Transcriptomic data reveal how an organism or tissue expresses its genes (through transcription into mRNA) at any moment in time, and these data are extremely valuable when trying to describe plant growth, development and environmental response. For example, roots can be starved for the nutrient phosphate and the time course and pattern of gene expression in the root system can be monitored as it responds to this nutrient challenge. This information can be used to identify genes that respond rapidly but transiently to phosphate starvation, and those that switch on later but persist. Identifying gene expression patterns allows gene networks to be constructed, which enables the identification of targets for functional and breeding studies.

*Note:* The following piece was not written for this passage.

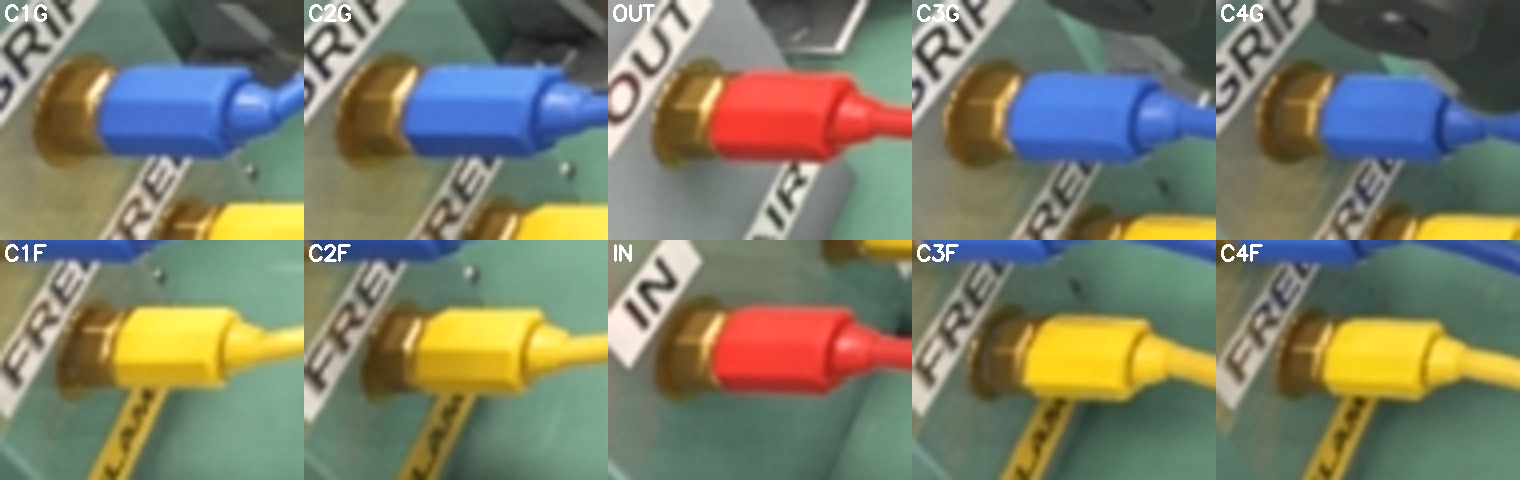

Collectively, plant scientists have amassed thousands of RNA sequencing samples (representing billions of transcripts) and deposited them into the National Center for Biotechnology Information (NCBI) database. These data represent great potential for gene discovery, but have tended to be underutilized due to challenges in analyzing data from diverse studies.
In a recent paper in Plant Physiology, Borrill et al. report the development of a platform, expVIP (Expression Visualization and Integration Platform), that enables users to pull together and analyze data from many RNA-seq studies (and upload their own data as well) by comparing them to a single common reference genome sequence. Seeing a gene upregulated in response to a certain stress in multiple independent studies tremendously strengthens our confidence in this observation.
Borrill et al. used expVIP to build the Wheat Expression Browser, enabling them to compare data across many publicly available datasets. In an analysis of more than 400 wheat RNA-seq datasets, Borrill et al. found that in spite of coming from different studies, there was a good correlation of gene expression profiles with tissue of origin; when 1000 randomly selected genes were analyzed, samples from root tended to cluster with those from other roots, etc.
When I spoke recently to Cristobal Uauy, senior author of the expVIP report, he stressed his interest in making RNA-seq data accessible to plant breeders. The paper by Borrill et al. shows how RNA-seq data can complement genetic mapping and quantitative trait locus (QTL) studies. They examined the expression profiles of six candidate genes in a genomic locus that had been genetically correlated with preharvest sprouting. Two of the six genes in this locus are highly expressed in grain.
Further analysis revealed that the expression level of one of the candidate genes increases as the grain matures, a pattern consistent with a role in germination control. As a proof-of-concept study, it’s reassuring to know that these grain-expressed genes have been shown to be positive regulators of dormancy (Barrero et al., 2015).
Wheat is a hexaploid plant, making its genetic analysis much more complicated than a diploid plant like Arabidopsis or rice. Borrill et al. demonstrate that although the homeologues (equivalent genes located on different chromosomes) share a great deal of sequence identity, RNA-seq data is sufficiently robust to allow the different homeologues to be differentiated. This is good to know, as many other crop plants have been selected for the increased size that accompanies polyploidy.
We all understand the importance of a good graphical user interface, and the Wheat Expression Browser developed out of expVIP is clear and visually pleasing. I particularly like that it is both simple to use and versatile, two features that aren’t always compatible. See for yourself; a video and tutorial are available to walk you through expVIP’s graphical interface using the Wheat Expression Browser as an example.
As useful as the Wheat Expression Browser is, the researchers developed expVIP as a versatile platform so that it can be adopted for use in analyzing data from other species. They point out that as other users adopt expVIP, it will be possible to examine gene expression patterns not only between tissues but also between species. Just imagine the insights into evolutionary development, domestication and adaptation that will come from that!
The team, led by Philippa Borril, are also assembling a toolkit of training resources for people who are new to working with wheat, which they expect to release this summer. Watch this space for updates. And in the meanwhile, here’s a video to inspire you to think about wheat and the 100 trillion miracles it takes to feed the world (with senior author Cristobal Uauy introducing his favorite experimental organism).
Barrero, J.M., Cavanagh, C., Verbyla, K.L., Tibbits, J.F.G., Verbyla, A.P., Huang, B.E., Rosewarne, G.M., Stephen, S., Wang, P., Whan, A., Rigault, P., Hayden, M.J. and Gubler, F. (2015). Transcriptomic analysis of wheat near-isogenic lines identifies PM19-A1 and A2 as candidates for a major dormancy QTL. Genome Biology. 16: 93.
Borrill, P., Ramirez-Gonzalez, R. and Uauy, C. (2016). expVIP: a Customizable RNA-seq Data Analysis and Visualization Platform. Plant Physiology. 170: 2172-2186.